Issue 31, 2021

TEMPO allegro: liquid catholyte redoxmers for nonaqueous redox flow batteries

Abstract

Redoxmers are organic active molecules storing energy in redox flow batteries (RFBs). Liquid redoxmers represent an extreme scenario where maximum concentration may be achieved by minimizing supporting solvents, thus maximizing the energy density of RFBs. Herein, a series of (2,2,6,6-tetramethylpiperidin-1-yl)oxyl (TEMPO)-based high potential (catholyte) liquid redoxmers, TEMPO-EG1, TEMPO-EG2, and TEMPO-EG3, were developed by incorporating polyethylene glycol (PEG) chains. Such modifications not only afford dramatic physical changes from solid to liquid and full miscibility in acetonitrile, but also impact the redox behavior. DFT calculations indicate that the incorporated PEG chains impact the charge distribution, which may account for the electrochemical changes.
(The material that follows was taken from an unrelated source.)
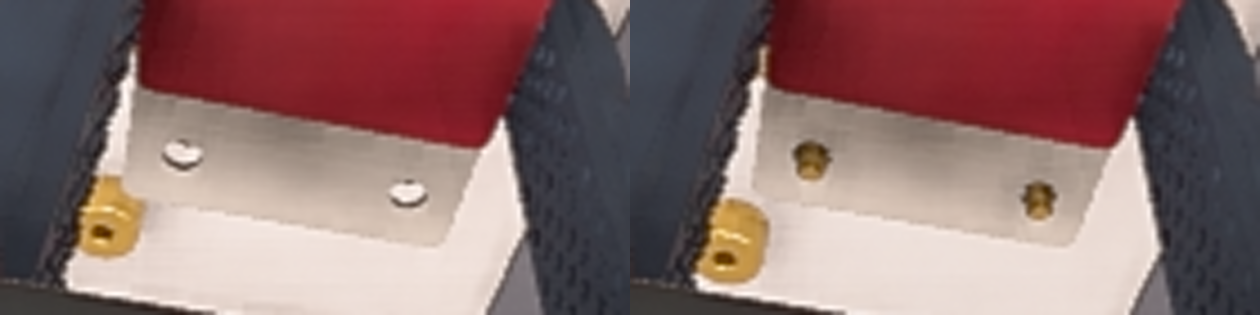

Importantly, compared to our previous liquid catholytes, the new redoxmers exhibit lower viscosity, which is desired for enhancing high concentration cycling performance. By using a hybrid flow cell, TEMPO-EG1 demonstrated more than 70% capacity retention over 100 cycles at 0.1 M and 66% capacity retention at 0.5 M, affording excellent cyclability at various concentrations. The study exemplifies how molecular engineering tuned the rheological properties of redoxmers, such as viscosity, to improve the high concentration cycling performance of RFBs, which may represent a promising avenue for a high energy density and low-cost flow battery system.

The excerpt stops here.